The last ship , recibido con notables calificaciones por sus amigos de la crítica, es acústico, folk, celta. Sting se ha rodeado de colegas y paisanos para la grabación. Entre ellos está Brian Johnson, que nació en un pueblo al lado del suyo. Resulta que cuando las necesidades del guion heavy no le obligan a asesinarse la garganta, el furioso vocalista de AC/DC emite un timbre que lo hace irreconociblemente cálido.

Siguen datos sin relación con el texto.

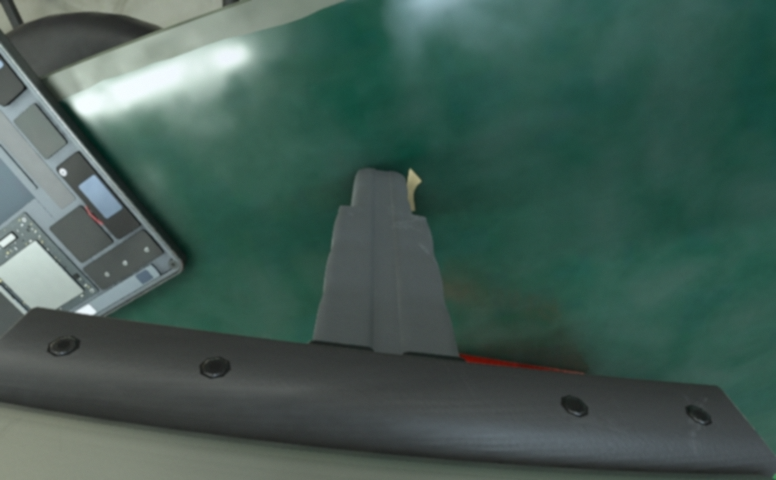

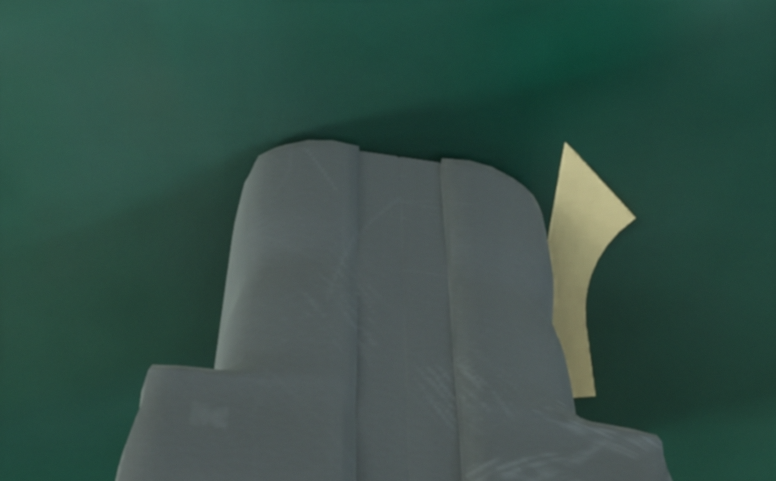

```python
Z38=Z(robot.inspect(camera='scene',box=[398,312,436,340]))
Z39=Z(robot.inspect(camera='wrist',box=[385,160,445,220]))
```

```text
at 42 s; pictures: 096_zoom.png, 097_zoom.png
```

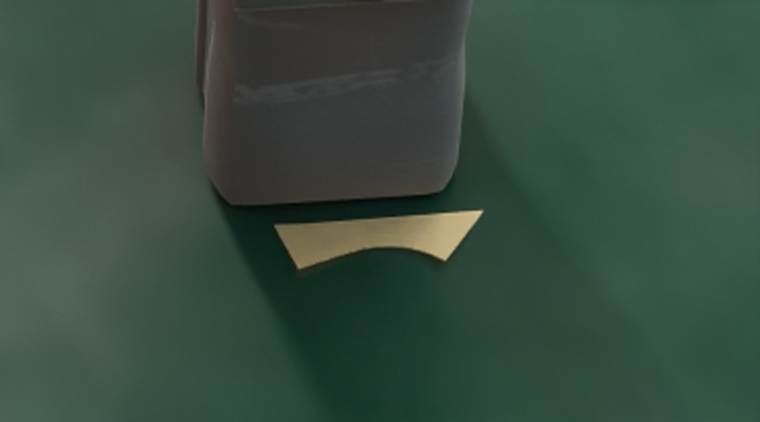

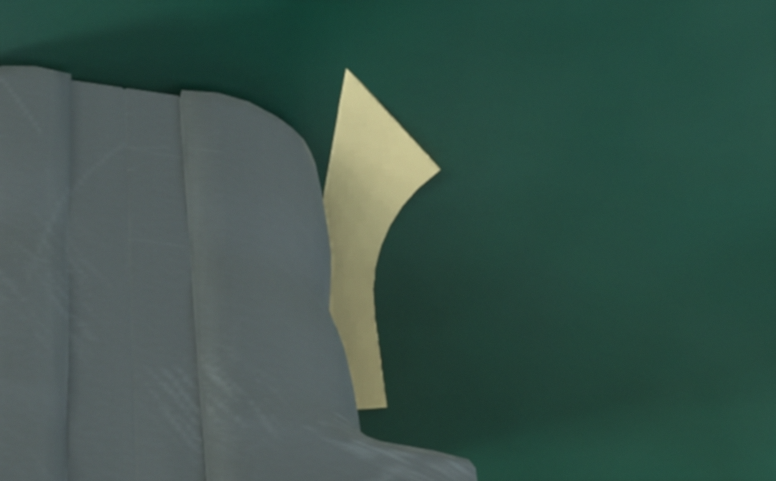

El resultado de esa reunión de virtuosos del violín, la mandolina y el acordeón es una quincena de temas variados, sin que la palabra rock aparezca en el libreto (suena algún punteo de guitarra eléctrica, pero está más solo que la una). Hay fragmentos muy vivaces que habrían animado las juergas de los menesterosos que viajaban en la tercera clase del Titanic, y también otros apropiados para escucharlos ante la chimenea, con el té, la pipa y The Times a mano y el setter irlandés en la moqueta.

En otoño del 2014

Esa música articulará el espectáculo que a partir del otoño del 2014 se podrá ver en Broadway. Estos días se presenta en una serie de conciertos en un pequeño teatro del East Village de Nueva York. El día del estreno, Sting explicó a los 260 espectadores una anécdota de su niñez, la motivación de haber creado The last ship y, en el fondo, la motivación de su carrera entera. Se botaba un gran barco en el astillero y acudió la reina. "Iba dentro de un Rolls Royce. Yo estaba en la acera, agitando una banderita, y de pronto ella me miró. Ahí me di cuenta de que no quería la vida que tenía. Quería su vida, estar en el otro lado".

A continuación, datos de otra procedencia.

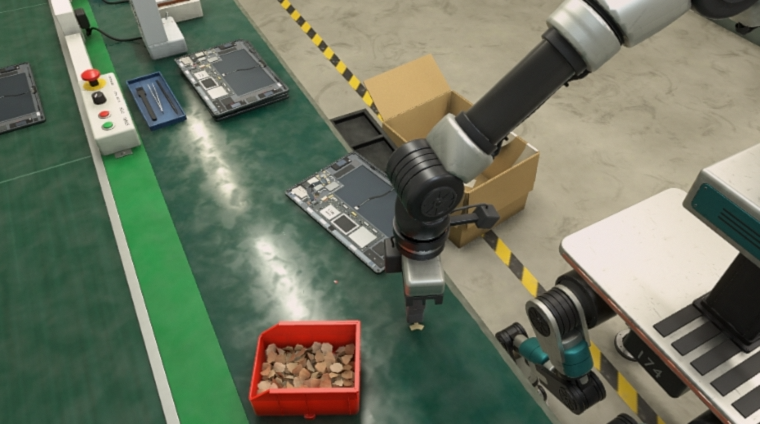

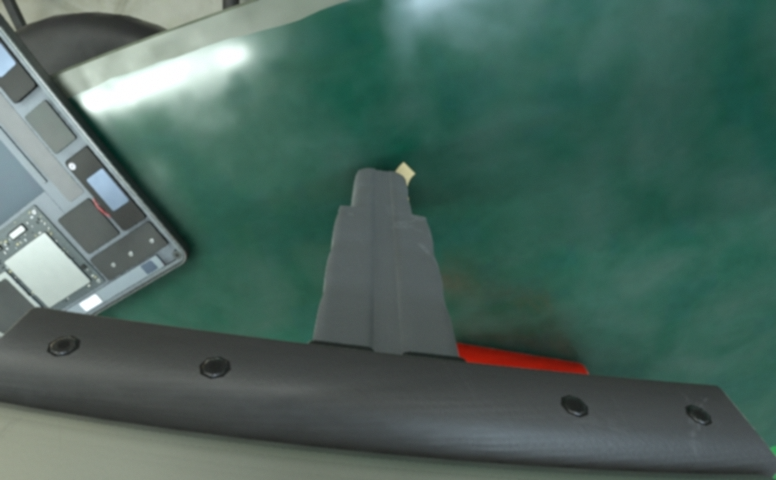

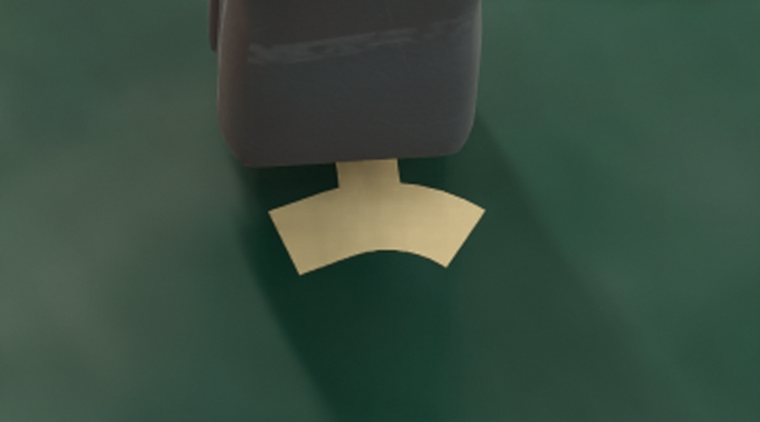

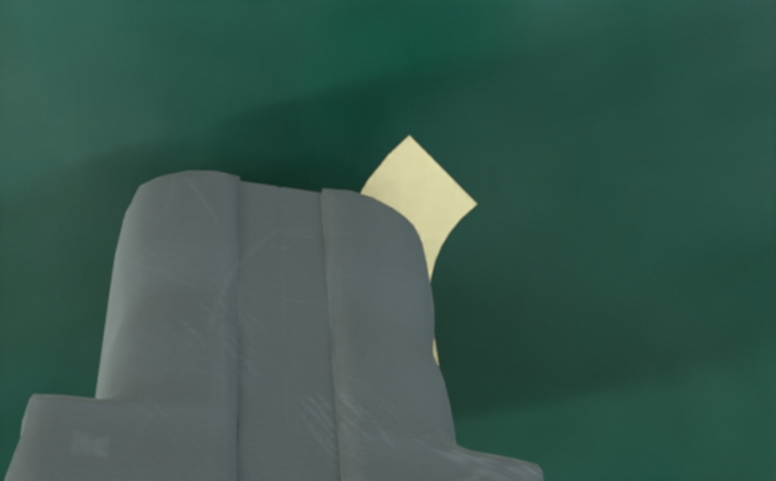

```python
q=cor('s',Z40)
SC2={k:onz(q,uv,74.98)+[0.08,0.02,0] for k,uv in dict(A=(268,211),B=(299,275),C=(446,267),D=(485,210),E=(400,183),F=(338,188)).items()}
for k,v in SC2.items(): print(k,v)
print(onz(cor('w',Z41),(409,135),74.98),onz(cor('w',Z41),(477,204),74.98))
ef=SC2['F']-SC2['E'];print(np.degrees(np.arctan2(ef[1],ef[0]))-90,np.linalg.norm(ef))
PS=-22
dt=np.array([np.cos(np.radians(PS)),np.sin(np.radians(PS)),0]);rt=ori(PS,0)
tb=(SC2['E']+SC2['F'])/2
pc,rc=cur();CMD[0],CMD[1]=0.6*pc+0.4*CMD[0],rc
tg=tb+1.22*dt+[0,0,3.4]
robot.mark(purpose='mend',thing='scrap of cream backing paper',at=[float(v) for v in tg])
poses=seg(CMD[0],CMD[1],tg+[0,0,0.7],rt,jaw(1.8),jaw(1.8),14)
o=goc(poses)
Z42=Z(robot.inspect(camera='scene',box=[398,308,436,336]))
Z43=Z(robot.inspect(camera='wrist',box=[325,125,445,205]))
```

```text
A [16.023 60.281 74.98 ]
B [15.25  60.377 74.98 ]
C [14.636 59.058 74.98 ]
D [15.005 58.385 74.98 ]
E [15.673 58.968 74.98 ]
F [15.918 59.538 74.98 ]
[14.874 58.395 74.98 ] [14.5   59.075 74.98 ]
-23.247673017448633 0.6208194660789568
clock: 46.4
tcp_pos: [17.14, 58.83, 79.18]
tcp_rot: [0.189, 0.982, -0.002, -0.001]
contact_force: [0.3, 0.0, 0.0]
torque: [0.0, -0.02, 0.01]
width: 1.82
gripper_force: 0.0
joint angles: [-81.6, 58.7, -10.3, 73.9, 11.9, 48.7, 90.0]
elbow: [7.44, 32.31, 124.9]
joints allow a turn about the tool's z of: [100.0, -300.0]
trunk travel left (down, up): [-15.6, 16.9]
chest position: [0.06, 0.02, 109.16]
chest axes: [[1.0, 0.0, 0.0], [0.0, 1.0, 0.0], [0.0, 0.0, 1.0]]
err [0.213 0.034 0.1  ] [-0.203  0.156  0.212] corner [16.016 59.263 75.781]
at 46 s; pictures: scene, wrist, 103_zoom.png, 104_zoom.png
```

Ha pasado más de medio siglo desde aquella visión y, por descontado, Sting logró cruzar al bando de los reyes. En su biografía recuerda que incluso en los peores momentos de su desembarco en Londres, cuando era un padre veinteañero (hoy tiene seis hijos), iba cada miércoles a la cola del paro y vivía a salto de mata, incluso en esa desesperación rutinaria, estaba seguro de que triunfaría.

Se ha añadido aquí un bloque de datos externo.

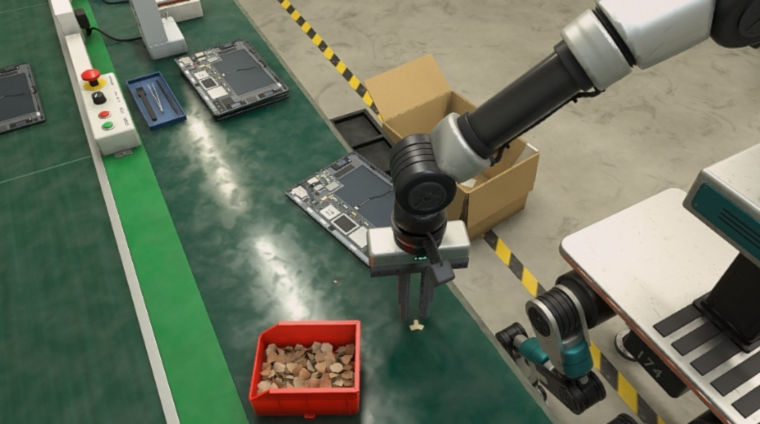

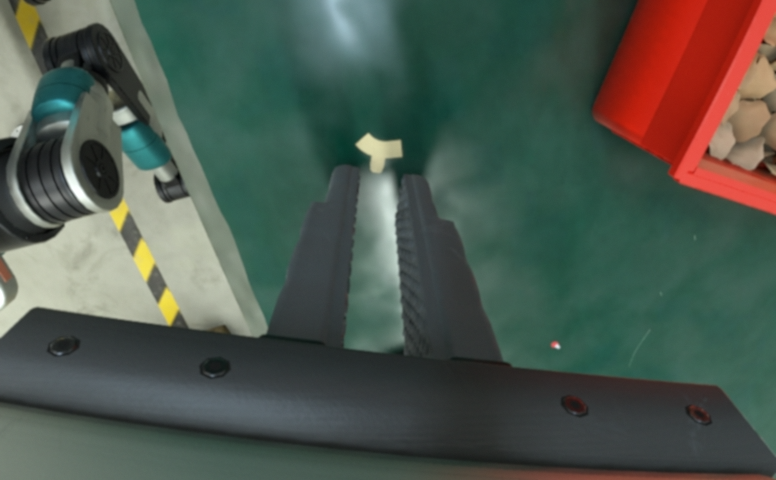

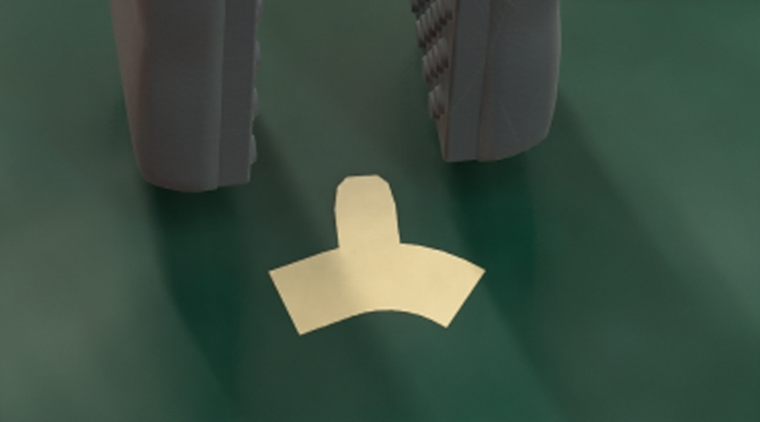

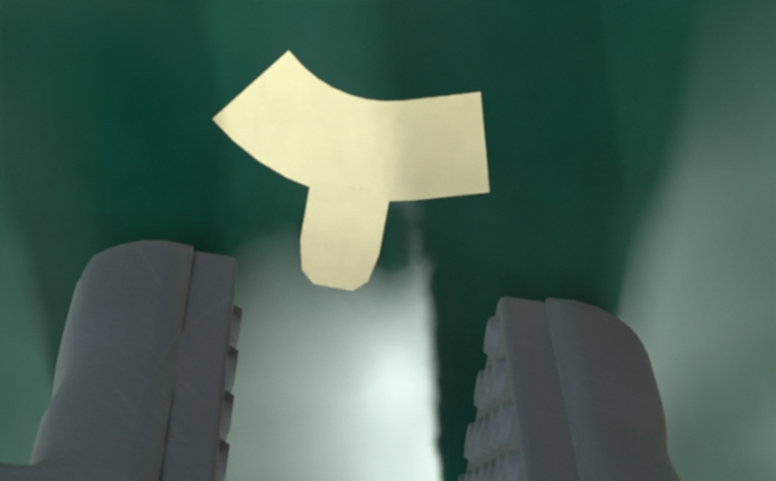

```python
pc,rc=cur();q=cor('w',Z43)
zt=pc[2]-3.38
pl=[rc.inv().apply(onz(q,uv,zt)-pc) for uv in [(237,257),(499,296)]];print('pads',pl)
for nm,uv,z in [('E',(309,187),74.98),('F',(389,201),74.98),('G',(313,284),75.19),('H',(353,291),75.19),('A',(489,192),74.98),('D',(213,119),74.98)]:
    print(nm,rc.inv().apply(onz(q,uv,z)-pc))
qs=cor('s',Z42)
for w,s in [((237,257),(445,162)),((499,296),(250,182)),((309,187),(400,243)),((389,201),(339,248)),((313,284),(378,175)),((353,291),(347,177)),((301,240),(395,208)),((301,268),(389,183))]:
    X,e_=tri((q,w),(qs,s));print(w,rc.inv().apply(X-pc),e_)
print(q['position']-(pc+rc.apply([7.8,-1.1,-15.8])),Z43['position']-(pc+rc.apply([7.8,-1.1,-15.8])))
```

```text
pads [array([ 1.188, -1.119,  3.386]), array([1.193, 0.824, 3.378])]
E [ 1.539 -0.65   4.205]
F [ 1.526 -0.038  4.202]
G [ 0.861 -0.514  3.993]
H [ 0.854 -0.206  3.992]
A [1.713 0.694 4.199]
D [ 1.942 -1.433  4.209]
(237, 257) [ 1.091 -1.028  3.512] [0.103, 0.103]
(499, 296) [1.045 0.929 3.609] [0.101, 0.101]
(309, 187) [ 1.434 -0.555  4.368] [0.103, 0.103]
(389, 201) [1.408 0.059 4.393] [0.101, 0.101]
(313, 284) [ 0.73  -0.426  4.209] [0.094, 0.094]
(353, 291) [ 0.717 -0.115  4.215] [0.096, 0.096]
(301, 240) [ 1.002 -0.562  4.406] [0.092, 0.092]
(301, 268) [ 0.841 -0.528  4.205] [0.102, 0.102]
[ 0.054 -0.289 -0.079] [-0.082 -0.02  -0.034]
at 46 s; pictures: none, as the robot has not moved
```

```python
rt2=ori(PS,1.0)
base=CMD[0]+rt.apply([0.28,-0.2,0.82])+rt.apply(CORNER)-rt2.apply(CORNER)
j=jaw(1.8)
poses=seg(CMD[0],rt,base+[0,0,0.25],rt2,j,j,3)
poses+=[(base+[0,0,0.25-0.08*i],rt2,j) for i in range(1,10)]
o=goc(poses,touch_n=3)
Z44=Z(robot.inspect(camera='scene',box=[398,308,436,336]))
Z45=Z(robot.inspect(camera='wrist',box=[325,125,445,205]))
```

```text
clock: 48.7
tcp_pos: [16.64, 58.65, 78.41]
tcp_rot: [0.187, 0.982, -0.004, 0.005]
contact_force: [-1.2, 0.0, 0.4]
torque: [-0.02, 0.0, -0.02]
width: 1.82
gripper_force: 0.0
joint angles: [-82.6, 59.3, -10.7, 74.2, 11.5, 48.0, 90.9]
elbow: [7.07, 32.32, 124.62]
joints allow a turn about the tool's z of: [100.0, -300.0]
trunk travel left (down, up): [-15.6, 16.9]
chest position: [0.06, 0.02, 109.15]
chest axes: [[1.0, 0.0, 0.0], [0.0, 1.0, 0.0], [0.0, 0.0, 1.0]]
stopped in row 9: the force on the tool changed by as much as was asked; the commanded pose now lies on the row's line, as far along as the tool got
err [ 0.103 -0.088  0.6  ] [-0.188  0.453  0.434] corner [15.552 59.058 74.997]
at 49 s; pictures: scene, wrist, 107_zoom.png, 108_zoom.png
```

Como el Rolls de la reina, ante su ambiciosa nariz pasaron el punk y la nueva ola, y se subió. Era un advenedizo, lo admite, porque hasta entonces Stewart, con quien fundó The Police, tocaba en una banda "del antiguo régimen" y él mismo vestía peto tejano y provenía del jazz. "Que nosotros estuviéramos metidos en el punk tenía algo de hipócrita, pero también era subversivo". Siempre a contracorriente, hoy echa el ancla.